On the other hand, using an output transformer, with what would otherwise appear to be an OTL power amplifier, might be a good idea, as all the negative feedback could be kept on the OTL side and the low-winding-ratio output transformer, which would lie outside the negative-feedback loop, and would only serve to make 4-ohm and 8-ohm loads appear as 32-ohm loads. Yes, we would still incur the expense and bulk of the transformer, but we would gain more output power, less distortion, greater flexibility in speaker choice, and a lower output impedance. Here an autoformer would could be used to good effect.
Better still, an impedance-multiplier circuit (IMC), but you already knew that.
Several thoughts have come to mind, as I pondered OTL design. One was the need to reexamine a topology that I had presented ten years ago in blog number 19: the cross-coupled phase splitter within an OTL output stage.
This is an interesting topology that gives us many of the same benefits as the conventional differential phase splitter would, but eliminates the need for a constant-current source or long-tailed cathode resistor. As I looked at this circuit, I wondered how it could be used with a bipolar power supply. The answer was simple enough:
Note how the garter-belt cathode bias arrangement ensures that both 6SN7 triodes more closely match each other's conduction. In addition, note how one 40µF capacitor terminates into the negative power-supply rail, which ensures that all the ripple on the negative rail will be superimposed upon the signal delivered to the bottom triode's grid, which will prevent the negative rail's ripple from being amplified. Also note how OTL output attaches at two places on the cross-coupled phase splitter. The top attachment ensures that both top and bottom output triode get the appropriate input signals from the cross-coupled phase splitter; the bottom attachment, that the cross-coupled phase splitter can receive negative feedback from the output. This negative-feedback loop would escape many a solder-slinger's perception, constituting a stealth feedback loop of sorts; all the electrical benefits without any of the audiophile guilt.
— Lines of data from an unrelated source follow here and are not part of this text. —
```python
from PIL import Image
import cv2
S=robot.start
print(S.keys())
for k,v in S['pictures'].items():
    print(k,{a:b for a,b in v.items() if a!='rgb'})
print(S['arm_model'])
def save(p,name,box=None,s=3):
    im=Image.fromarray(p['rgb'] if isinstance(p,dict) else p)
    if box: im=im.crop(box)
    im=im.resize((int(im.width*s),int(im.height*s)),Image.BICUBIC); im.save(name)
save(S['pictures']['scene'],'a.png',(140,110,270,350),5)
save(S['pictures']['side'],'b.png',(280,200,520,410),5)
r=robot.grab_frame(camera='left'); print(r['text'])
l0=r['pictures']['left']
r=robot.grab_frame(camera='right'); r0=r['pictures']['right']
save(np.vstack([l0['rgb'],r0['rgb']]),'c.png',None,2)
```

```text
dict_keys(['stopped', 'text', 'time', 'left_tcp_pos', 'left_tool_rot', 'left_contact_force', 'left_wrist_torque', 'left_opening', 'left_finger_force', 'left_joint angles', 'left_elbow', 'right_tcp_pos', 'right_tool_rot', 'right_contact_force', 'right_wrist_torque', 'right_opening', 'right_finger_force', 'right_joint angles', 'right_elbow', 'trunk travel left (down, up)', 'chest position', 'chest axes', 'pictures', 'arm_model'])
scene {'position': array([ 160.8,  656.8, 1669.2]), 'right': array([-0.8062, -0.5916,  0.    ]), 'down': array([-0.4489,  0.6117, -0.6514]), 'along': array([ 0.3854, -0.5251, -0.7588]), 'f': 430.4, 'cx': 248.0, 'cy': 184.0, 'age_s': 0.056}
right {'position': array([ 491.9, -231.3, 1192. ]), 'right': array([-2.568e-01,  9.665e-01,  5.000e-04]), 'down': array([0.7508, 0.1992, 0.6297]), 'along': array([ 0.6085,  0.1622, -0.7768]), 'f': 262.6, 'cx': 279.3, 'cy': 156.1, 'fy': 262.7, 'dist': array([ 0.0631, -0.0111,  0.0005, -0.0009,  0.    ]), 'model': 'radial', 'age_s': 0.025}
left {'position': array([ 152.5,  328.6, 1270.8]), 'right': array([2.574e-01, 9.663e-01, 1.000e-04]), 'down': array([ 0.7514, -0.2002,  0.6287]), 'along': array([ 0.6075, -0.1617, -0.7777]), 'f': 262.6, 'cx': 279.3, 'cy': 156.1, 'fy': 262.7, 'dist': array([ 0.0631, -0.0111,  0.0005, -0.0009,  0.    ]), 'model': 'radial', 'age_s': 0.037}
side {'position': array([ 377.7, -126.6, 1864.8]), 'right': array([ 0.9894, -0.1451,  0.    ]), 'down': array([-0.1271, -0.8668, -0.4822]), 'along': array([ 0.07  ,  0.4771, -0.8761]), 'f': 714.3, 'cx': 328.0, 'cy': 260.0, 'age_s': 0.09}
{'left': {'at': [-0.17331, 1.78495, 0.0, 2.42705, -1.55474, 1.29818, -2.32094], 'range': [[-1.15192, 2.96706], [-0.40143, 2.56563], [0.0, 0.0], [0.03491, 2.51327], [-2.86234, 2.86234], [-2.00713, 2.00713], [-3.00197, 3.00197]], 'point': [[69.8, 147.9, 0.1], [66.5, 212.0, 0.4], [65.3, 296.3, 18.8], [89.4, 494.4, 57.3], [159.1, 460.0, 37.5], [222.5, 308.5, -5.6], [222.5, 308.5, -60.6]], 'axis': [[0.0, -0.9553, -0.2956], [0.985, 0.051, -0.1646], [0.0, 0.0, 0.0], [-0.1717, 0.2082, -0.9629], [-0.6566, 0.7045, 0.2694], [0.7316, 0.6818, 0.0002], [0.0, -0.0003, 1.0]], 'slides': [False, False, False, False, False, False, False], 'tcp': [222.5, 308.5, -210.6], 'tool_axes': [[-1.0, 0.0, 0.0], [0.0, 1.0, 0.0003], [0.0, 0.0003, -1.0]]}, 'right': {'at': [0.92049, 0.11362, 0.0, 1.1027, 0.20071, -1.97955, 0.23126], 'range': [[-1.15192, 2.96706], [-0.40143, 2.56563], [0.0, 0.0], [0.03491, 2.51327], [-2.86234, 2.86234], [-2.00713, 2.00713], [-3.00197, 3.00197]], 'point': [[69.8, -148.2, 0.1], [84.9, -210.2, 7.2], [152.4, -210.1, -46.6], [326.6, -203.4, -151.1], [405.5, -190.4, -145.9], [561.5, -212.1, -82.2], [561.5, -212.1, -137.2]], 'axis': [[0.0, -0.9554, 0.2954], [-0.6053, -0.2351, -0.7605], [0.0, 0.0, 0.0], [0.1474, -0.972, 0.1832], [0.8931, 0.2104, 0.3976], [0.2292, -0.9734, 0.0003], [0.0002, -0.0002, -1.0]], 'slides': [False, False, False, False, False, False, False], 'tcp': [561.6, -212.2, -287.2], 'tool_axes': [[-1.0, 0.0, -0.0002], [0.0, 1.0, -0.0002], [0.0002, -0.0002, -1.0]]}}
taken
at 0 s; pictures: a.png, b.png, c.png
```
OTLs and Stealth Feedback Loops
The same holds true of negative feedback; as long as a nervous audiophile doesn't know it's there, he is fine with it. How could anyone not know that a negative-feedback loop was there? Well, look at the following circuit and tell me how many negative-feedback mechanisms you count, none, one, two, or three?
I count two. The first and largest is the unbypassed cathode resistor, which introduces degenerative negative feedback. If the signal superimposed across this resistor, as it attempts to follow the signal imposed upon the grid, fails to match that imposed upon the grid, the triode will vary its conductance of current in an effort to bring the cathode voltage inline with the grid's. Thus, the triode's transconductance fights against a disparity between grid and cathode. Since the plate resistor is in the same and only current path, the output becomes more linear with the introduction of the unbypassed cathode resistor. If this resistor were bypassed by a large capacitor, this feedback mechanism would disappear along with the reduction in distortion (but not the output impedance, which would in fact go down with a bypassed cathode resistor).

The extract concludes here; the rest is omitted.